In short, the FEHBA authorizes OPM to collect, not receive copies of, carrier records. The 1959 FEHBA does not contemplate this data warehouse. If OPM wants the full-blown warehouse, then the agency should have asked Congress to amend the FEHB Act.

In any event, as the article explains, and the FEHBlog confirms, carriers cooperatively are working with OPM to create a warehouse that serves the agency’s purposes and protects the interests of carriers and FEHBP members. As the article explains,

An OPM spokesperson said the agency and its carriers were still negotiating release of the data, in de-identified form to ensure protection from breaches. In fact, OPM has convened a meeting with insurers next month on the topic, the spokesperson said. The agency did not explain how it could use de-identified data to create files with long-term information about patients, which is a key benefit of data warehousing to data analysts.

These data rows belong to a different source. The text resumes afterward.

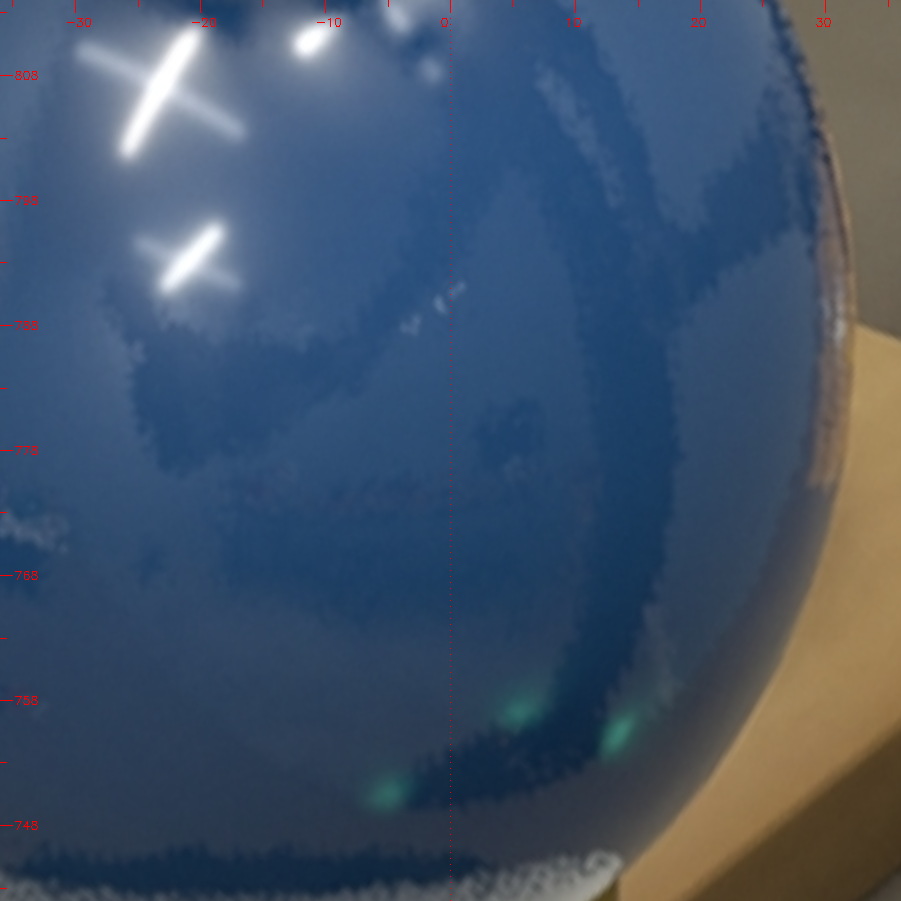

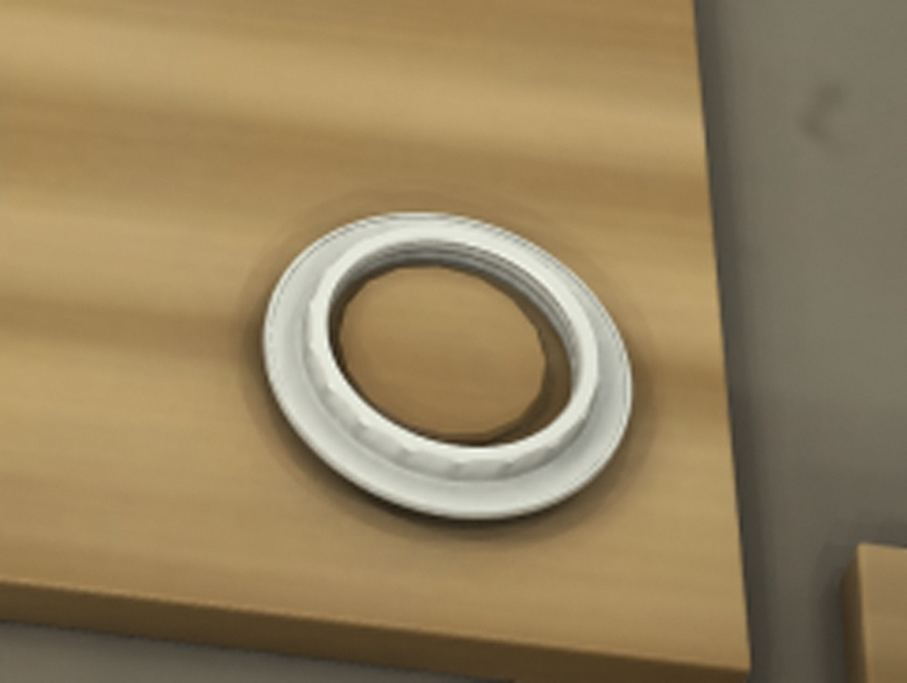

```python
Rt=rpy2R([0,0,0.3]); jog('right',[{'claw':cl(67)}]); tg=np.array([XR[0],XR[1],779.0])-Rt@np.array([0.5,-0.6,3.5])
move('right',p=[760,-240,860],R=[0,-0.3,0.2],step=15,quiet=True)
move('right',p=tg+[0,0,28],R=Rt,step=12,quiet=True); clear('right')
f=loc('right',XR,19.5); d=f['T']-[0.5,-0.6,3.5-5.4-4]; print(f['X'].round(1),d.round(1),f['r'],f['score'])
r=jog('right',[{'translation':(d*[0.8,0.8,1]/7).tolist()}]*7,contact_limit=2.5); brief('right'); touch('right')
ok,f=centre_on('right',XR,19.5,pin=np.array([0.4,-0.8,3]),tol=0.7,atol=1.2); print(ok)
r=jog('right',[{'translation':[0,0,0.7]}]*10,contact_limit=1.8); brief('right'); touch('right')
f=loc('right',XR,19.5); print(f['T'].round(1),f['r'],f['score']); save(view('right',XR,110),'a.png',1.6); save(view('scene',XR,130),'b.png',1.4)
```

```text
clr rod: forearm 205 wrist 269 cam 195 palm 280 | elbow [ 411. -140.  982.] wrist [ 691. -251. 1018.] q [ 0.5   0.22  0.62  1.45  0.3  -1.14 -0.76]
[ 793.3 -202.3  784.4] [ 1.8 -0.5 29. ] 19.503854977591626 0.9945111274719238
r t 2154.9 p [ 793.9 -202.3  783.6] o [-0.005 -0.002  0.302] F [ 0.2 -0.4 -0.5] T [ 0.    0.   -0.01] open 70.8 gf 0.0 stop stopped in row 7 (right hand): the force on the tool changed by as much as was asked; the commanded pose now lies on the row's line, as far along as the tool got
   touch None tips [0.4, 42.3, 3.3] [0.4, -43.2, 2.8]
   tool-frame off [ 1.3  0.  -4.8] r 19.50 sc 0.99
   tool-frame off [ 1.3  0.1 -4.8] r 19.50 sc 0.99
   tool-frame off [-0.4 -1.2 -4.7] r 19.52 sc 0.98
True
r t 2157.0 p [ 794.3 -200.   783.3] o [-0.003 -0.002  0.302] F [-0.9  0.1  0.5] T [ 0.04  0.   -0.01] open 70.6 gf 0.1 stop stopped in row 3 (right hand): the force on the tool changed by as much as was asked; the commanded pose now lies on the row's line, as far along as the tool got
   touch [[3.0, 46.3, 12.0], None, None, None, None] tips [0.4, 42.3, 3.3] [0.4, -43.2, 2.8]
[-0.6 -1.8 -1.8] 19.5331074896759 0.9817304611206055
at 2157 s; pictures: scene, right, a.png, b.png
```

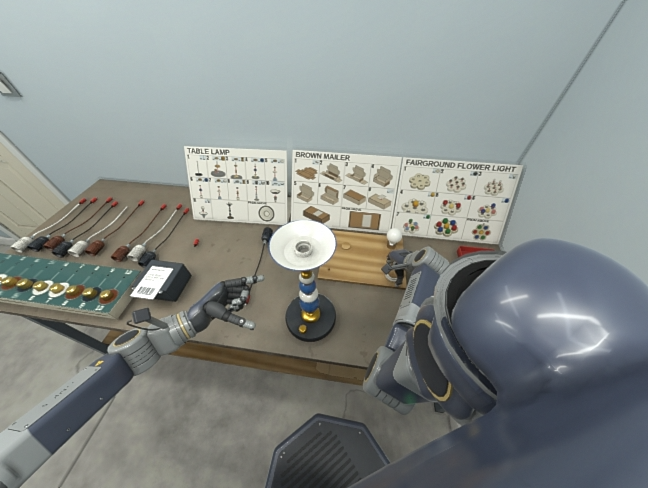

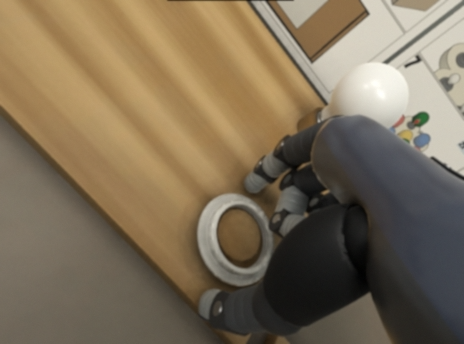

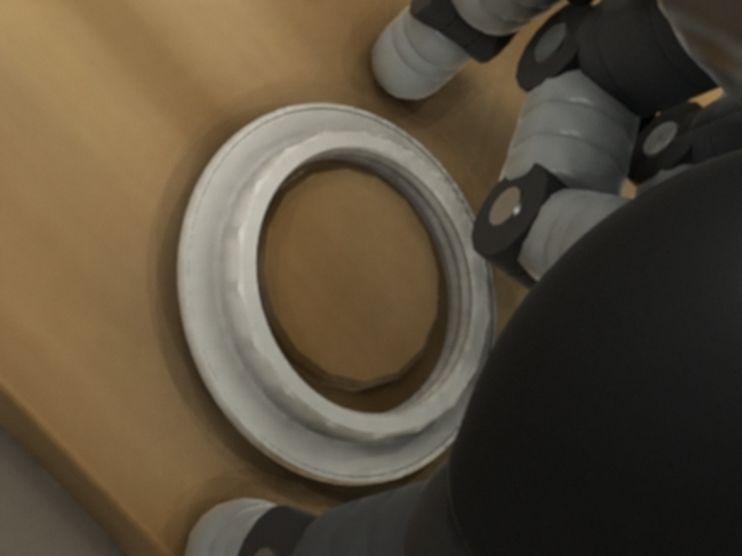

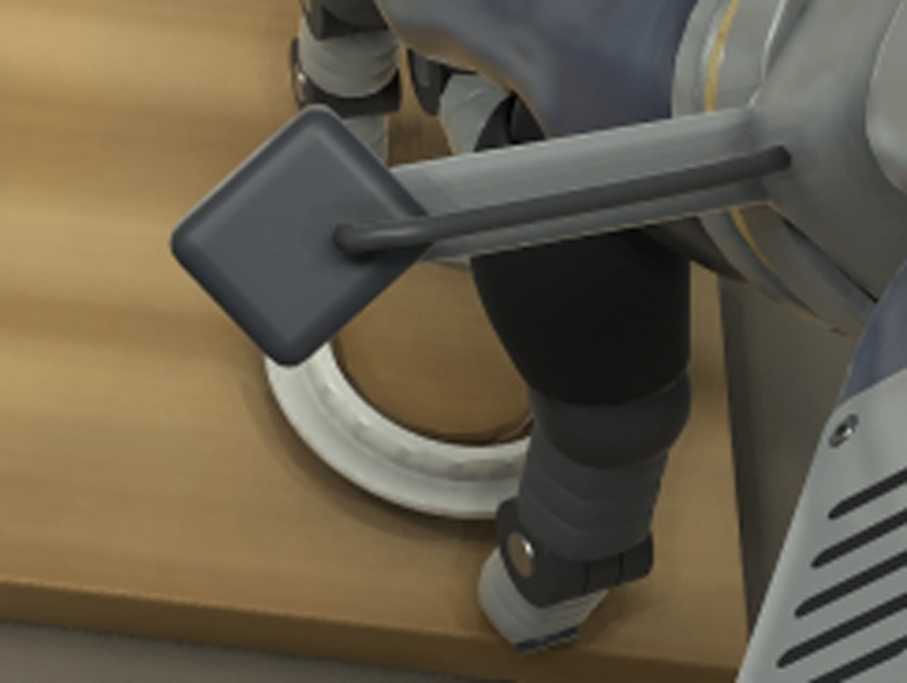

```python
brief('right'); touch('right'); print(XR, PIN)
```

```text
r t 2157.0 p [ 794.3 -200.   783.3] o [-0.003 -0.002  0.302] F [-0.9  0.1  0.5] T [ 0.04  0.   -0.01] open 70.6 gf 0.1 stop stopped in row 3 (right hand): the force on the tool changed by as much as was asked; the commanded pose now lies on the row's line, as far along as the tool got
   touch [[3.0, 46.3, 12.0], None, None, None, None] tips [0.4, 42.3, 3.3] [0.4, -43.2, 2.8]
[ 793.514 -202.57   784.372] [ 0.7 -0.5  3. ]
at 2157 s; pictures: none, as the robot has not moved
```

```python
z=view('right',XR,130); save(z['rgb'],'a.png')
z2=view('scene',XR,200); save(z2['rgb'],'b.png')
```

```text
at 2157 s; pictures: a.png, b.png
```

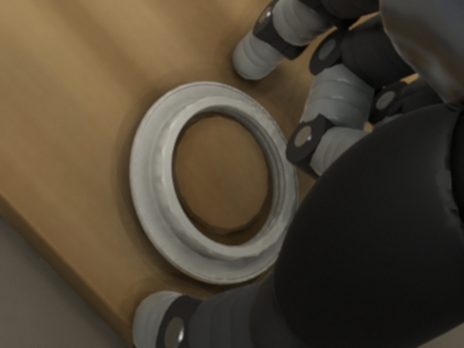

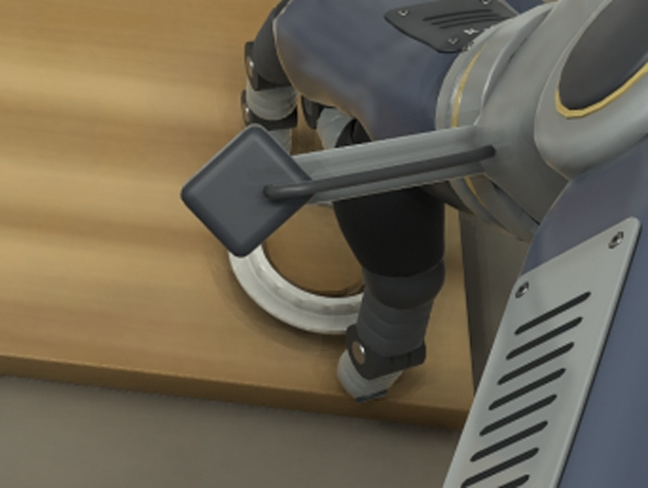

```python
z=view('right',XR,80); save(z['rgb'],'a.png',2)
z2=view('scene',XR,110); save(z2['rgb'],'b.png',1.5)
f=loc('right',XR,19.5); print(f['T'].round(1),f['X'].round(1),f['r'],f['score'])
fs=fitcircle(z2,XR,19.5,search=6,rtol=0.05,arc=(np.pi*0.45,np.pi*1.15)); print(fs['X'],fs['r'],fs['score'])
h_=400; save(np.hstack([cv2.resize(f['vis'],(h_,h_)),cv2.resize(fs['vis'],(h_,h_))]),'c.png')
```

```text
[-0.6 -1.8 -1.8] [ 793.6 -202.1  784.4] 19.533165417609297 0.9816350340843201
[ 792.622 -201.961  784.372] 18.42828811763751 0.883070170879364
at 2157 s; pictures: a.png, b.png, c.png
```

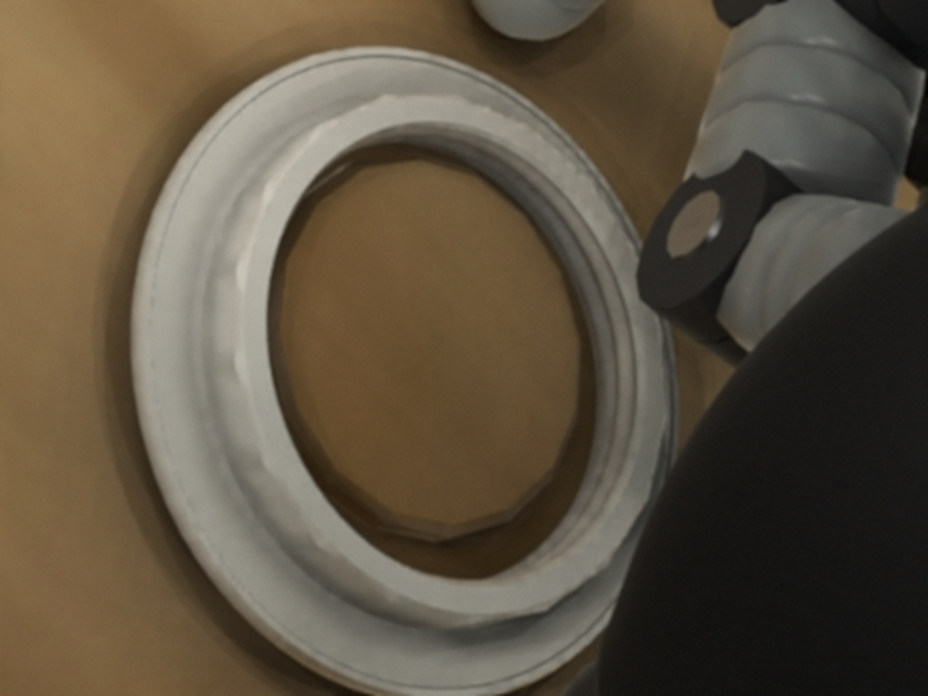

Believe the FEHBlog, carriers and OPM are working on creating a secure approach that will address the data analysts’ concern.

Additional tidbit — OPM’s Multi-State Program

The FEHBlog noticed in Govexec.com this morning that yesterday Sen. Ron Johnson (R Wisc) and Rep. Mark Meadows (R NC) have proposed a bill to end OPM’s Multi-State Program (“MSP”). The Affordable Care Act created the MSP to encourage ACA marketplace competition. OPM explains on its website that

A Multi-State Plan (MSP) option is a high-quality plan offered on the Marketplace, under contract with the U.S. Office of Personnel Management (OPM), the agency that also administers health insurance for Federal employees. OPM negotiates plan benefits, monitors plan performance, and oversees plan compliance with the Affordable Care Act (ACA).

OPM started contracting with Blue Cross and several ACA co-op plans to offer these plans. The OPM webpage also indicates that only one State — Arkansas — will offer an MSP option for 2018.

Govexec.com notes

Johnson said in a statement that the program costs taxpayers $10 million a year, including expenses and the salaries of the program’s administrative staff. That money could be better spent on other initiatives, like OPM’s efforts to reduce retirement and security clearance backlogs, he argued.